ギグワーカーとは、インターネット経由で単発の仕事を請け負う労働者のことです。ライブハウスなどに居合わせたミュージシャンが、一度限りで演奏に参加することを意味する音楽用語のgig(ギグ)に由来します。料理宅配サービスの配達員の他に、ライドシェアの運転手や特定のプロジェクト限定でソフト開発の仕事を請け負うフリーのエンジニアなどがその典型です。
近年、欧米や中国では、企業からの仕事を個人に仲介するプラットフォームが続々勃興し、ギグワーカーの増加を後押ししています。ウーバーイーツのお膝元である米国では3千万人以上のギグワーカーがいるとの試算もあります。料理配達員のような肉体労働者だけでなく、法務や会計などの高度な専門職も珍しくありません。

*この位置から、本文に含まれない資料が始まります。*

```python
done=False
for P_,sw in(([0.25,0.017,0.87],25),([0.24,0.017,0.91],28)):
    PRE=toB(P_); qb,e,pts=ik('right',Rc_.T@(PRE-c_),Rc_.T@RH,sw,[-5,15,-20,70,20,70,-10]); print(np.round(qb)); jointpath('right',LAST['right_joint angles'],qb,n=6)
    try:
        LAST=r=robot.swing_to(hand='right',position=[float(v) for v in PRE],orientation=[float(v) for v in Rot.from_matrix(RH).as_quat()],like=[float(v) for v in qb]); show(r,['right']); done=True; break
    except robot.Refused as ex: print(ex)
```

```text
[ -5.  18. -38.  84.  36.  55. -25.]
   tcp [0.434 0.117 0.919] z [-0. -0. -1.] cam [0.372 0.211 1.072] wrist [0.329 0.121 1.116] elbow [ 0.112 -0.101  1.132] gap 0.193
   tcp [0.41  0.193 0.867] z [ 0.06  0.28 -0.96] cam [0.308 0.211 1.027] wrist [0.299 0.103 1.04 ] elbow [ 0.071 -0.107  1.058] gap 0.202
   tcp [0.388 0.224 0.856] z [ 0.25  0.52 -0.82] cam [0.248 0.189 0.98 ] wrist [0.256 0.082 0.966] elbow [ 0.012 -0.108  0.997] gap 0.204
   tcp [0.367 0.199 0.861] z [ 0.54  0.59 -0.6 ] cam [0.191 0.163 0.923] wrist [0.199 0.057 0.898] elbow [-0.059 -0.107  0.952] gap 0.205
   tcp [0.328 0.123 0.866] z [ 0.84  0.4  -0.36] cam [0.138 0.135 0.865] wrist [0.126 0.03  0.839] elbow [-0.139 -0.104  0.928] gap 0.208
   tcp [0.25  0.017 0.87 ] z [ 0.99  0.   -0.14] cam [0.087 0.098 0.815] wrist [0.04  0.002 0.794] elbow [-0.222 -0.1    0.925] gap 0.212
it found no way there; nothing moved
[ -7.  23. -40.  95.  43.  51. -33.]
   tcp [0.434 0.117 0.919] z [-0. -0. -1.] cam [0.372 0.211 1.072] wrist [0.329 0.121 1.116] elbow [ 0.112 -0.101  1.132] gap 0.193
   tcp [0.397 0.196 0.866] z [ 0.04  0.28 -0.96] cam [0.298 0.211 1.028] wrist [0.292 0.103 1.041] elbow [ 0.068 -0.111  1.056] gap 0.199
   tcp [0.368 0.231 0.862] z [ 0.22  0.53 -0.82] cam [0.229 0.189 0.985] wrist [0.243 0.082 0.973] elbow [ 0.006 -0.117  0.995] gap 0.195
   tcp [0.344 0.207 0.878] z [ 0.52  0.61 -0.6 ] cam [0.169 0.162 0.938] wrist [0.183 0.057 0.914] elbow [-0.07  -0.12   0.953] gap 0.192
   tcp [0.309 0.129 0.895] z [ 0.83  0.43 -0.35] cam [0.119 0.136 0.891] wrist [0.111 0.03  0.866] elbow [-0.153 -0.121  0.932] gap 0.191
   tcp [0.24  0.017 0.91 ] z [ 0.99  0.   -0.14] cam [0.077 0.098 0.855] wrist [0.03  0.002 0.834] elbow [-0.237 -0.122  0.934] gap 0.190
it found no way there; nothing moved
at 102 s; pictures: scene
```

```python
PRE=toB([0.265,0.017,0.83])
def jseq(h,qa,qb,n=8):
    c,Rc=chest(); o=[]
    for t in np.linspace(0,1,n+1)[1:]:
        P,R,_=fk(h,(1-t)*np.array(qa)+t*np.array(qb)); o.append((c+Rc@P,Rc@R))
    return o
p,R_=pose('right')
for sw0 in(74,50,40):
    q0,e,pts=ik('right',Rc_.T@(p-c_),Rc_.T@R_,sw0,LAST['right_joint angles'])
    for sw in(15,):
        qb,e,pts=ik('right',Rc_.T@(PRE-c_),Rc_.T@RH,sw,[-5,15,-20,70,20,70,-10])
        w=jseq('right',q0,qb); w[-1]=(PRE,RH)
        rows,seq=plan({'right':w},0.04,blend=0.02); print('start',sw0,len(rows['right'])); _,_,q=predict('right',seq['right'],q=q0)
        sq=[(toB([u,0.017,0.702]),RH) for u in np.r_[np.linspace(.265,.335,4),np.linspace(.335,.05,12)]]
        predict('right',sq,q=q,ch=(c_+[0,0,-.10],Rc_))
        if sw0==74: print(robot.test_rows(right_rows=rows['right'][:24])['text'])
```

日本でもホワイトカラー系のギグワーカーが急増しています。クラウドワークスなど大手仲介サイト4社の登録者の合計は、20年上半期に約100万人増えています。新型コロナウイルス禍による雇用不安に加え、テレワークの定着で可処分時間が増加したことで、副業でギグワーカーとなる人もいます。
配達員が増える一方で、労働環境の整備は今後の課題となります。料理宅配に従事するギグワーカーは、法的には独立した個人事業主との扱いです。雇用保険などは、企業に雇用されている働き手を対象とした制度で、保険料は企業と働き手が分担しています。ギグワーカーは企業に雇われていないため、その恩恵を受けられません。労働者を対象とした労働基準法からも対象外で、最低賃金制度なども適用されません。事故に遭遇した場合、通常の労災保険の適用などは原則ありません。